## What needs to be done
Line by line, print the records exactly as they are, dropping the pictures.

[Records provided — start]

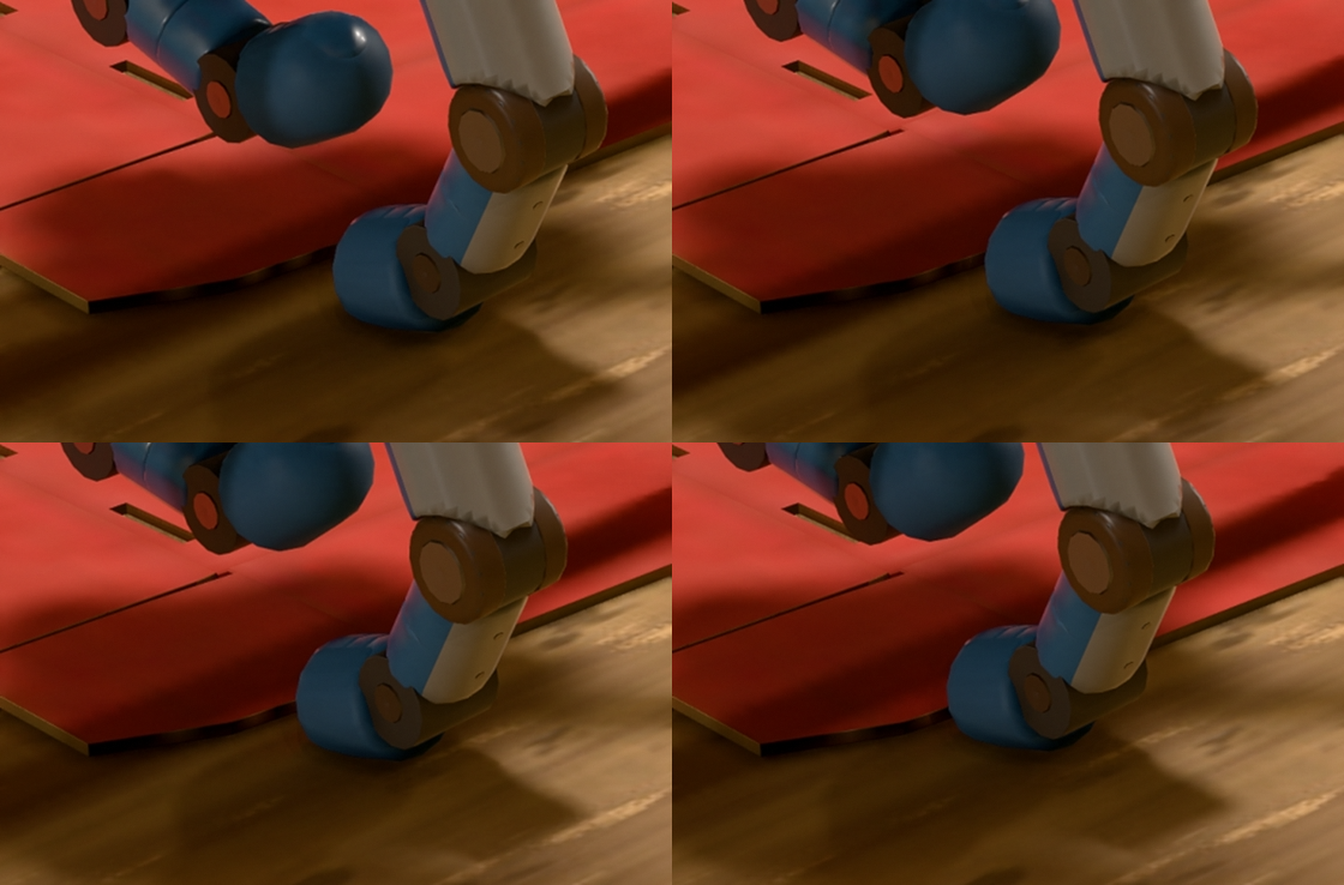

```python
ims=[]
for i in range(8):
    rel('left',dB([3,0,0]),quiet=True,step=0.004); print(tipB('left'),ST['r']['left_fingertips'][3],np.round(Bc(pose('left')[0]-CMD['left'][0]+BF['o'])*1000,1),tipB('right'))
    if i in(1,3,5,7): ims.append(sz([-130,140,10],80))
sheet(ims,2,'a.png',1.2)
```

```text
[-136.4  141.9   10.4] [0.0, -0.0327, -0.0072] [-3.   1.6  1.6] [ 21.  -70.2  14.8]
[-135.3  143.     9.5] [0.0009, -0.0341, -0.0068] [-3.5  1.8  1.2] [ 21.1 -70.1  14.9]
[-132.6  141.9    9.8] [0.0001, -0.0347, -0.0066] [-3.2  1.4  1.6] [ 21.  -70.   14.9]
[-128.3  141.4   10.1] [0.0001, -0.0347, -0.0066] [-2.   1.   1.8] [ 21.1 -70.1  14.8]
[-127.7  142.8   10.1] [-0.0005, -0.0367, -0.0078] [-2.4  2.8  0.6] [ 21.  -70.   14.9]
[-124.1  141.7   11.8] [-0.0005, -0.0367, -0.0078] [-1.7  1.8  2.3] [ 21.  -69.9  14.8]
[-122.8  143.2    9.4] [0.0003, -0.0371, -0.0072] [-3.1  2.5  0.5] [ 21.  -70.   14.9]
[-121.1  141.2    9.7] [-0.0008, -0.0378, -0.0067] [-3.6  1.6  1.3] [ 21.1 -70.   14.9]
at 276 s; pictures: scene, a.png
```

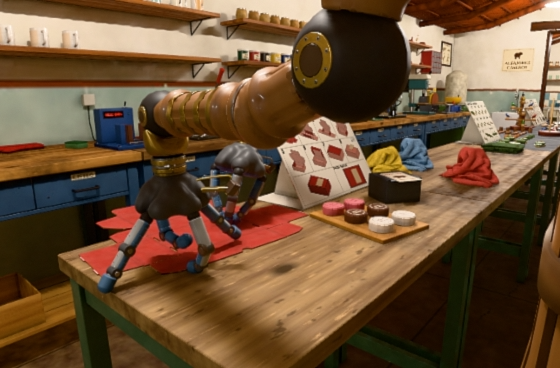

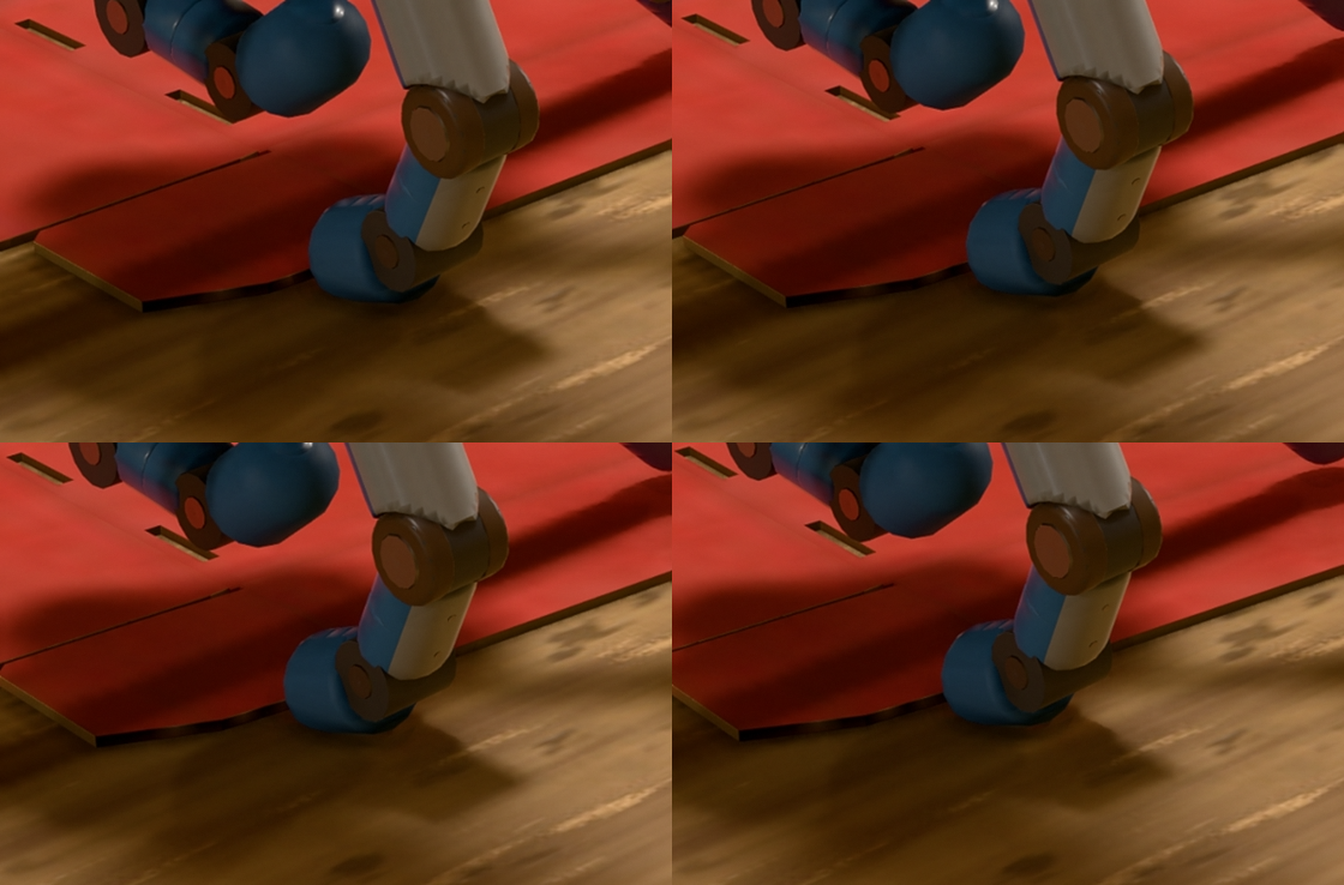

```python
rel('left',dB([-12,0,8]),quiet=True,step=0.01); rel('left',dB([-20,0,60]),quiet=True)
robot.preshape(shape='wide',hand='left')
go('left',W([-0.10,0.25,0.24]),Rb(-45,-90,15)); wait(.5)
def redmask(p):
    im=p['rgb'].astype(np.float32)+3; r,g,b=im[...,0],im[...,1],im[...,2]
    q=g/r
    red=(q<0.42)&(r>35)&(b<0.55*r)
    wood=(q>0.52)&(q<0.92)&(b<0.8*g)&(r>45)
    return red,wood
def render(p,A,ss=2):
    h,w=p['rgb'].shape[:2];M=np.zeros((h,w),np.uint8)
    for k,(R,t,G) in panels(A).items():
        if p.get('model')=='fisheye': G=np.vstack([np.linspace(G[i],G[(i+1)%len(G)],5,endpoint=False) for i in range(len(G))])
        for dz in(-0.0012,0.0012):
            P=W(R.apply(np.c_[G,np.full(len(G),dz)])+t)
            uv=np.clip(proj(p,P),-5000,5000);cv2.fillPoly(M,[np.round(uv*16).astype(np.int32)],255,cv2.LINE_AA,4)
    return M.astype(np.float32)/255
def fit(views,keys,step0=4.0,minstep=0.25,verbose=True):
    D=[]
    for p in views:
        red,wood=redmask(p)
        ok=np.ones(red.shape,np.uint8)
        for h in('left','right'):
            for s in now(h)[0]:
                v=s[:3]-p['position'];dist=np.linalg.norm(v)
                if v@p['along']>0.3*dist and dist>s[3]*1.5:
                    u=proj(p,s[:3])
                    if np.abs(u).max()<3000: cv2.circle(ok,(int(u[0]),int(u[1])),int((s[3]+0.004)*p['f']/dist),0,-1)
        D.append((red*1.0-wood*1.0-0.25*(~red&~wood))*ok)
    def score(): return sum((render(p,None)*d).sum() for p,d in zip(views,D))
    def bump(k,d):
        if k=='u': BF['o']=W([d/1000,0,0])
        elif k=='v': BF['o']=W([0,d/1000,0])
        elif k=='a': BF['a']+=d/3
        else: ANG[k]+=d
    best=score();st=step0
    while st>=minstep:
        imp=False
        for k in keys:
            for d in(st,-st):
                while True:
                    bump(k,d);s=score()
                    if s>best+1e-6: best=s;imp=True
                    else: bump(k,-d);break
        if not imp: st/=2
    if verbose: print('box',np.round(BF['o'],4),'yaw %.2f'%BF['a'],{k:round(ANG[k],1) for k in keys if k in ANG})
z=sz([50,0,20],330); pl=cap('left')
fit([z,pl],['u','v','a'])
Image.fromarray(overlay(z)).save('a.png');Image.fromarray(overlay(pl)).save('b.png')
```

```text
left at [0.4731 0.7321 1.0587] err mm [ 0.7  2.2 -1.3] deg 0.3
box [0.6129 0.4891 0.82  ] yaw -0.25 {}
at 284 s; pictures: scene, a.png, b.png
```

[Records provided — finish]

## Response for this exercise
```python
ims=[]
for i in range(8):
    rel('left',dB([3,0,0]),quiet=True,step=0.004); print(tipB('left'),ST['r']['left_fingertips'][3],np.round(Bc(pose('left')[0]-CMD['left'][0]+BF['o'])*1000,1),tipB('right'))
    if i in(1,3,5,7): ims.append(sz([-130,140,10],80))
sheet(ims,2,'a.png',1.2)
```

```text
[-136.4  141.9   10.4] [0.0, -0.0327, -0.0072] [-3.   1.6  1.6] [ 21.  -70.2  14.8]
[-135.3  143.     9.5] [0.0009, -0.0341, -0.0068] [-3.5  1.8  1.2] [ 21.1 -70.1  14.9]
[-132.6  141.9    9.8] [0.0001, -0.0347, -0.0066] [-3.2  1.4  1.6] [ 21.  -70.   14.9]
[-128.3  141.4   10.1] [0.0001, -0.0347, -0.0066] [-2.   1.   1.8] [ 21.1 -70.1  14.8]
[-127.7  142.8   10.1] [-0.0005, -0.0367, -0.0078] [-2.4  2.8  0.6] [ 21.  -70.   14.9]
[-124.1  141.7   11.8] [-0.0005, -0.0367, -0.0078] [-1.7  1.8  2.3] [ 21.  -69.9  14.8]
[-122.8  143.2    9.4] [0.0003, -0.0371, -0.0072] [-3.1  2.5  0.5] [ 21.  -70.   14.9]
[-121.1  141.2    9.7] [-0.0008, -0.0378, -0.0067] [-3.6  1.6  1.3] [ 21.1 -70.   14.9]
at 276 s; pictures: scene, a.png
```



```python
rel('left',dB([-12,0,8]),quiet=True,step=0.01); rel('left',dB([-20,0,60]),quiet=True)
robot.preshape(shape='wide',hand='left')
go('left',W([-0.10,0.25,0.24]),Rb(-45,-90,15)); wait(.5)
def redmask(p):
    im=p['rgb'].astype(np.float32)+3; r,g,b=im[...,0],im[...,1],im[...,2]
    q=g/r
    red=(q<0.42)&(r>35)&(b<0.55*r)
    wood=(q>0.52)&(q<0.92)&(b<0.8*g)&(r>45)
    return red,wood
def render(p,A,ss=2):
    h,w=p['rgb'].shape[:2];M=np.zeros((h,w),np.uint8)
    for k,(R,t,G) in panels(A).items():
        if p.get('model')=='fisheye': G=np.vstack([np.linspace(G[i],G[(i+1)%len(G)],5,endpoint=False) for i in range(len(G))])
        for dz in(-0.0012,0.0012):
            P=W(R.apply(np.c_[G,np.full(len(G),dz)])+t)
            uv=np.clip(proj(p,P),-5000,5000);cv2.fillPoly(M,[np.round(uv*16).astype(np.int32)],255,cv2.LINE_AA,4)
    return M.astype(np.float32)/255
def fit(views,keys,step0=4.0,minstep=0.25,verbose=True):
    D=[]
    for p in views:
        red,wood=redmask(p)
        ok=np.ones(red.shape,np.uint8)
        for h in('left','right'):
            for s in now(h)[0]:
                v=s[:3]-p['position'];dist=np.linalg.norm(v)
                if v@p['along']>0.3*dist and dist>s[3]*1.5:
                    u=proj(p,s[:3])
                    if np.abs(u).max()<3000: cv2.circle(ok,(int(u[0]),int(u[1])),int((s[3]+0.004)*p['f']/dist),0,-1)
        D.append((red*1.0-wood*1.0-0.25*(~red&~wood))*ok)
    def score(): return sum((render(p,None)*d).sum() for p,d in zip(views,D))
    def bump(k,d):
        if k=='u': BF['o']=W([d/1000,0,0])
        elif k=='v': BF['o']=W([0,d/1000,0])
        elif k=='a': BF['a']+=d/3
        else: ANG[k]+=d
    best=score();st=step0
    while st>=minstep:
        imp=False
        for k in keys:
            for d in(st,-st):
                while True:
                    bump(k,d);s=score()
                    if s>best+1e-6: best=s;imp=True
                    else: bump(k,-d);break
        if not imp: st/=2
    if verbose: print('box',np.round(BF['o'],4),'yaw %.2f'%BF['a'],{k:round(ANG[k],1) for k in keys if k in ANG})
z=sz([50,0,20],330); pl=cap('left')
fit([z,pl],['u','v','a'])
Image.fromarray(overlay(z)).save('a.png');Image.fromarray(overlay(pl)).save('b.png')
```

```text
left at [0.4731 0.7321 1.0587] err mm [ 0.7  2.2 -1.3] deg 0.3
box [0.6129 0.4891 0.82  ] yaw -0.25 {}
at 284 s; pictures: scene, a.png, b.png
```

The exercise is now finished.